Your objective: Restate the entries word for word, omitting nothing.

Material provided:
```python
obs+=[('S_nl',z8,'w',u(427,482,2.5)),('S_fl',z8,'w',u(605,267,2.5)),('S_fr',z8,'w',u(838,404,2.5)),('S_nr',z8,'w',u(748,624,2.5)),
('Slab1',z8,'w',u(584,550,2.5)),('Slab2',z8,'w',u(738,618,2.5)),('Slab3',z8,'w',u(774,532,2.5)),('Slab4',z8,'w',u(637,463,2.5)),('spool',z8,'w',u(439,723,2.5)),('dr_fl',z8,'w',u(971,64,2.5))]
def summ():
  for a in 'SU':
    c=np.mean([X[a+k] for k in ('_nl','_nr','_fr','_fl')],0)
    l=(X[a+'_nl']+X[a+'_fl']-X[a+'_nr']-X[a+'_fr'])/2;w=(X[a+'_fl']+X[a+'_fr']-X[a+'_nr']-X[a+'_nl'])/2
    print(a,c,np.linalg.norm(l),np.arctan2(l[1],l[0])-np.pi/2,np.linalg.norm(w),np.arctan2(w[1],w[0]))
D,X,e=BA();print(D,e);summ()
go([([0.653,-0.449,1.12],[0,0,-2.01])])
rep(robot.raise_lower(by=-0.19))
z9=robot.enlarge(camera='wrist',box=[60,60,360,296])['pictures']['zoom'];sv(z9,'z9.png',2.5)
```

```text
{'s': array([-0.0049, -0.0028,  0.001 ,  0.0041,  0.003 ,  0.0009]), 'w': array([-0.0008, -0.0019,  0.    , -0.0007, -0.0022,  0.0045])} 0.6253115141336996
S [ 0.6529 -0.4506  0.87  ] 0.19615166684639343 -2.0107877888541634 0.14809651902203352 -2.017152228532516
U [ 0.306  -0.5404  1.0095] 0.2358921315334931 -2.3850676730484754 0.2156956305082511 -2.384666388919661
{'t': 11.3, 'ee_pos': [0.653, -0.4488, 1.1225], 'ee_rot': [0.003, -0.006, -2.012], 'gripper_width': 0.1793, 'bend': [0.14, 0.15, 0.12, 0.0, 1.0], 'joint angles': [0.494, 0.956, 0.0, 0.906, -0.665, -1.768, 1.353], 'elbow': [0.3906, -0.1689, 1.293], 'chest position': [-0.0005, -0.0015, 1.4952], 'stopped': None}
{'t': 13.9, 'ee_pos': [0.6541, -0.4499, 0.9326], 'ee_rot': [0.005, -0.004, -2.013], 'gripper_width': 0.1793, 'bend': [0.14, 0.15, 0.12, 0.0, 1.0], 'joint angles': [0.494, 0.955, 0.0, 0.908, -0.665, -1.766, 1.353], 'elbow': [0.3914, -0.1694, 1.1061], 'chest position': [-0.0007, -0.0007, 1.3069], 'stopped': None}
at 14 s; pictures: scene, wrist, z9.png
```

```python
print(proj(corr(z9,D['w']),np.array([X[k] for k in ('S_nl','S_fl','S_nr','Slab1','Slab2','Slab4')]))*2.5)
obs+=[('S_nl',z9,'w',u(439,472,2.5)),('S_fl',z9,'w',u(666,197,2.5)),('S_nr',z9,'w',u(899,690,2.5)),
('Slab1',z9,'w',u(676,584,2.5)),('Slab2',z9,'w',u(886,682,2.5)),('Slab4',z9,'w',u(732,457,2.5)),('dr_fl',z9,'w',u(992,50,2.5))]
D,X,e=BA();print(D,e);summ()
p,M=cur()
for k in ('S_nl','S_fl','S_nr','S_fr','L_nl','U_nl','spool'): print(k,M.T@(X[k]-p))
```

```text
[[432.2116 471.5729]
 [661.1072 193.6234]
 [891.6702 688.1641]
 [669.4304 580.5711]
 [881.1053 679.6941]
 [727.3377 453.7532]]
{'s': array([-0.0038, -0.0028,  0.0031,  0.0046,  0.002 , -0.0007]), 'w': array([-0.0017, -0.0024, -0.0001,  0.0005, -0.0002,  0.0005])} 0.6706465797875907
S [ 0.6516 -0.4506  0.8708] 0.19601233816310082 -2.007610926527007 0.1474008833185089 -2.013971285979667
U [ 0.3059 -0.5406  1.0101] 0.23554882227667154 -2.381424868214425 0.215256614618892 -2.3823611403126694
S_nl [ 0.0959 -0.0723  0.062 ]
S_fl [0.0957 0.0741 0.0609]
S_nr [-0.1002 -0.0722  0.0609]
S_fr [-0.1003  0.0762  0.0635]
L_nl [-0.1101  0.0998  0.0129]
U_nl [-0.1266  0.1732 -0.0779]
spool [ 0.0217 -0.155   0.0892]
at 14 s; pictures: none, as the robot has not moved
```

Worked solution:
```python
obs+=[('S_nl',z8,'w',u(427,482,2.5)),('S_fl',z8,'w',u(605,267,2.5)),('S_fr',z8,'w',u(838,404,2.5)),('S_nr',z8,'w',u(748,624,2.5)),
('Slab1',z8,'w',u(584,550,2.5)),('Slab2',z8,'w',u(738,618,2.5)),('Slab3',z8,'w',u(774,532,2.5)),('Slab4',z8,'w',u(637,463,2.5)),('spool',z8,'w',u(439,723,2.5)),('dr_fl',z8,'w',u(971,64,2.5))]
def summ():
  for a in 'SU':
    c=np.mean([X[a+k] for k in ('_nl','_nr','_fr','_fl')],0)
    l=(X[a+'_nl']+X[a+'_fl']-X[a+'_nr']-X[a+'_fr'])/2;w=(X[a+'_fl']+X[a+'_fr']-X[a+'_nr']-X[a+'_nl'])/2
    print(a,c,np.linalg.norm(l),np.arctan2(l[1],l[0])-np.pi/2,np.linalg.norm(w),np.arctan2(w[1],w[0]))
D,X,e=BA();print(D,e);summ()
go([([0.653,-0.449,1.12],[0,0,-2.01])])
rep(robot.raise_lower(by=-0.19))
z9=robot.enlarge(camera='wrist',box=[60,60,360,296])['pictures']['zoom'];sv(z9,'z9.png',2.5)
```

```text
{'s': array([-0.0049, -0.0028,  0.001 ,  0.0041,  0.003 ,  0.0009]), 'w': array([-0.0008, -0.0019,  0.    , -0.0007, -0.0022,  0.0045])} 0.6253115141336996
S [ 0.6529 -0.4506  0.87  ] 0.19615166684639343 -2.0107877888541634 0.14809651902203352 -2.017152228532516
U [ 0.306  -0.5404  1.0095] 0.2358921315334931 -2.3850676730484754 0.2156956305082511 -2.384666388919661
{'t': 11.3, 'ee_pos': [0.653, -0.4488, 1.1225], 'ee_rot': [0.003, -0.006, -2.012], 'gripper_width': 0.1793, 'bend': [0.14, 0.15, 0.12, 0.0, 1.0], 'joint angles': [0.494, 0.956, 0.0, 0.906, -0.665, -1.768, 1.353], 'elbow': [0.3906, -0.1689, 1.293], 'chest position': [-0.0005, -0.0015, 1.4952], 'stopped': None}
{'t': 13.9, 'ee_pos': [0.6541, -0.4499, 0.9326], 'ee_rot': [0.005, -0.004, -2.013], 'gripper_width': 0.1793, 'bend': [0.14, 0.15, 0.12, 0.0, 1.0], 'joint angles': [0.494, 0.955, 0.0, 0.908, -0.665, -1.766, 1.353], 'elbow': [0.3914, -0.1694, 1.1061], 'chest position': [-0.0007, -0.0007, 1.3069], 'stopped': None}
at 14 s; pictures: scene, wrist, z9.png
```

```python
print(proj(corr(z9,D['w']),np.array([X[k] for k in ('S_nl','S_fl','S_nr','Slab1','Slab2','Slab4')]))*2.5)
obs+=[('S_nl',z9,'w',u(439,472,2.5)),('S_fl',z9,'w',u(666,197,2.5)),('S_nr',z9,'w',u(899,690,2.5)),
('Slab1',z9,'w',u(676,584,2.5)),('Slab2',z9,'w',u(886,682,2.5)),('Slab4',z9,'w',u(732,457,2.5)),('dr_fl',z9,'w',u(992,50,2.5))]
D,X,e=BA();print(D,e);summ()
p,M=cur()
for k in ('S_nl','S_fl','S_nr','S_fr','L_nl','U_nl','spool'): print(k,M.T@(X[k]-p))
```

```text
[[432.2116 471.5729]
 [661.1072 193.6234]
 [891.6702 688.1641]
 [669.4304 580.5711]
 [881.1053 679.6941]
 [727.3377 453.7532]]
{'s': array([-0.0038, -0.0028,  0.0031,  0.0046,  0.002 , -0.0007]), 'w': array([-0.0017, -0.0024, -0.0001,  0.0005, -0.0002,  0.0005])} 0.6706465797875907
S [ 0.6516 -0.4506  0.8708] 0.19601233816310082 -2.007610926527007 0.1474008833185089 -2.013971285979667
U [ 0.3059 -0.5406  1.0101] 0.23554882227667154 -2.381424868214425 0.215256614618892 -2.3823611403126694
S_nl [ 0.0959 -0.0723  0.062 ]
S_fl [0.0957 0.0741 0.0609]
S_nr [-0.1002 -0.0722  0.0609]
S_fr [-0.1003  0.0762  0.0635]
L_nl [-0.1101  0.0998  0.0129]
U_nl [-0.1266  0.1732 -0.0779]
spool [ 0.0217 -0.155   0.0892]
at 14 s; pictures: none, as the robot has not moved
```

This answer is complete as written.